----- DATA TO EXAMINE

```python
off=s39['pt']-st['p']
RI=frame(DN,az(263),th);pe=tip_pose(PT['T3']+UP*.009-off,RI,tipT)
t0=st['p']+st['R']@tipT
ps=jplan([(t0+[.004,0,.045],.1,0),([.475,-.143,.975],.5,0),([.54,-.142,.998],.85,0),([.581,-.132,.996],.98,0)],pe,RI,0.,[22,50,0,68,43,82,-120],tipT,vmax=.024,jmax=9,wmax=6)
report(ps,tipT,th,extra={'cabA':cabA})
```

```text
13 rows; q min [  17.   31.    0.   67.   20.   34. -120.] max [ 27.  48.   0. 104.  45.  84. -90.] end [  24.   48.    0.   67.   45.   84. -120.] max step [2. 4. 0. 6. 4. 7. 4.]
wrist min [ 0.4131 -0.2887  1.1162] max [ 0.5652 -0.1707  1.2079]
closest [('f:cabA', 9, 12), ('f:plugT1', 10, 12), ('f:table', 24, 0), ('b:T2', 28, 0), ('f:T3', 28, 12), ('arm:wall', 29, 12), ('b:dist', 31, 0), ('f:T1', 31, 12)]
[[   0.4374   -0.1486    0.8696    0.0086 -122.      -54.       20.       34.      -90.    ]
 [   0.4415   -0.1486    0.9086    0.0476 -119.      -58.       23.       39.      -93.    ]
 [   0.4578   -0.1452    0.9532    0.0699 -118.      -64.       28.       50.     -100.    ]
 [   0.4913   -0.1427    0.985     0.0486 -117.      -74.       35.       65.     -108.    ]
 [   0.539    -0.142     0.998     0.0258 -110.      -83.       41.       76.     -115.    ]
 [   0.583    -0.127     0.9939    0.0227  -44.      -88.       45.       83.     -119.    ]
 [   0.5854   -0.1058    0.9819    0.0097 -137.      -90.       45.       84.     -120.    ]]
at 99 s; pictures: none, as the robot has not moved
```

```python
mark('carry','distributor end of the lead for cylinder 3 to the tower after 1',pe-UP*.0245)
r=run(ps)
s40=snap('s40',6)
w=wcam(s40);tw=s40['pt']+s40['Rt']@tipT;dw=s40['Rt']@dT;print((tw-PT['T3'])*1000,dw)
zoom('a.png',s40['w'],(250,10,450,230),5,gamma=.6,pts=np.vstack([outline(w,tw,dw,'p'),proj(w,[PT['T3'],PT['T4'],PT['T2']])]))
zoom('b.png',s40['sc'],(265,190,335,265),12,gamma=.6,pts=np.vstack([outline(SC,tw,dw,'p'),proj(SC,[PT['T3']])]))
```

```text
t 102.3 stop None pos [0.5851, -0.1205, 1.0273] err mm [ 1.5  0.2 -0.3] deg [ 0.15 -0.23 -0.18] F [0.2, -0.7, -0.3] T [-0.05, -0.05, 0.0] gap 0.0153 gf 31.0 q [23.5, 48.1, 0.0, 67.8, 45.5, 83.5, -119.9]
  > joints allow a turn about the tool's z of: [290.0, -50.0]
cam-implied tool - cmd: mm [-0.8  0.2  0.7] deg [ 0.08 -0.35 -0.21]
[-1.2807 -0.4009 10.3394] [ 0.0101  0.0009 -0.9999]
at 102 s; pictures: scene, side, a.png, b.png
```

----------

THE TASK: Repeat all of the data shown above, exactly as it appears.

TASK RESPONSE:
```python
off=s39['pt']-st['p']
RI=frame(DN,az(263),th);pe=tip_pose(PT['T3']+UP*.009-off,RI,tipT)
t0=st['p']+st['R']@tipT
ps=jplan([(t0+[.004,0,.045],.1,0),([.475,-.143,.975],.5,0),([.54,-.142,.998],.85,0),([.581,-.132,.996],.98,0)],pe,RI,0.,[22,50,0,68,43,82,-120],tipT,vmax=.024,jmax=9,wmax=6)
report(ps,tipT,th,extra={'cabA':cabA})
```

```text
13 rows; q min [  17.   31.    0.   67.   20.   34. -120.] max [ 27.  48.   0. 104.  45.  84. -90.] end [  24.   48.    0.   67.   45.   84. -120.] max step [2. 4. 0. 6. 4. 7. 4.]
wrist min [ 0.4131 -0.2887  1.1162] max [ 0.5652 -0.1707  1.2079]
closest [('f:cabA', 9, 12), ('f:plugT1', 10, 12), ('f:table', 24, 0), ('b:T2', 28, 0), ('f:T3', 28, 12), ('arm:wall', 29, 12), ('b:dist', 31, 0), ('f:T1', 31, 12)]
[[   0.4374   -0.1486    0.8696    0.0086 -122.      -54.       20.       34.      -90.    ]
 [   0.4415   -0.1486    0.9086    0.0476 -119.      -58.       23.       39.      -93.    ]
 [   0.4578   -0.1452    0.9532    0.0699 -118.      -64.       28.       50.     -100.    ]
 [   0.4913   -0.1427    0.985     0.0486 -117.      -74.       35.       65.     -108.    ]
 [   0.539    -0.142     0.998     0.0258 -110.      -83.       41.       76.     -115.    ]
 [   0.583    -0.127     0.9939    0.0227  -44.      -88.       45.       83.     -119.    ]
 [   0.5854   -0.1058    0.9819    0.0097 -137.      -90.       45.       84.     -120.    ]]
at 99 s; pictures: none, as the robot has not moved
```

```python
mark('carry','distributor end of the lead for cylinder 3 to the tower after 1',pe-UP*.0245)
r=run(ps)
s40=snap('s40',6)
w=wcam(s40);tw=s40['pt']+s40['Rt']@tipT;dw=s40['Rt']@dT;print((tw-PT['T3'])*1000,dw)
zoom('a.png',s40['w'],(250,10,450,230),5,gamma=.6,pts=np.vstack([outline(w,tw,dw,'p'),proj(w,[PT['T3'],PT['T4'],PT['T2']])]))
zoom('b.png',s40['sc'],(265,190,335,265),12,gamma=.6,pts=np.vstack([outline(SC,tw,dw,'p'),proj(SC,[PT['T3']])]))
```

```text
t 102.3 stop None pos [0.5851, -0.1205, 1.0273] err mm [ 1.5  0.2 -0.3] deg [ 0.15 -0.23 -0.18] F [0.2, -0.7, -0.3] T [-0.05, -0.05, 0.0] gap 0.0153 gf 31.0 q [23.5, 48.1, 0.0, 67.8, 45.5, 83.5, -119.9]
  > joints allow a turn about the tool's z of: [290.0, -50.0]
cam-implied tool - cmd: mm [-0.8  0.2  0.7] deg [ 0.08 -0.35 -0.21]
[-1.2807 -0.4009 10.3394] [ 0.0101  0.0009 -0.9999]
at 102 s; pictures: scene, side, a.png, b.png
```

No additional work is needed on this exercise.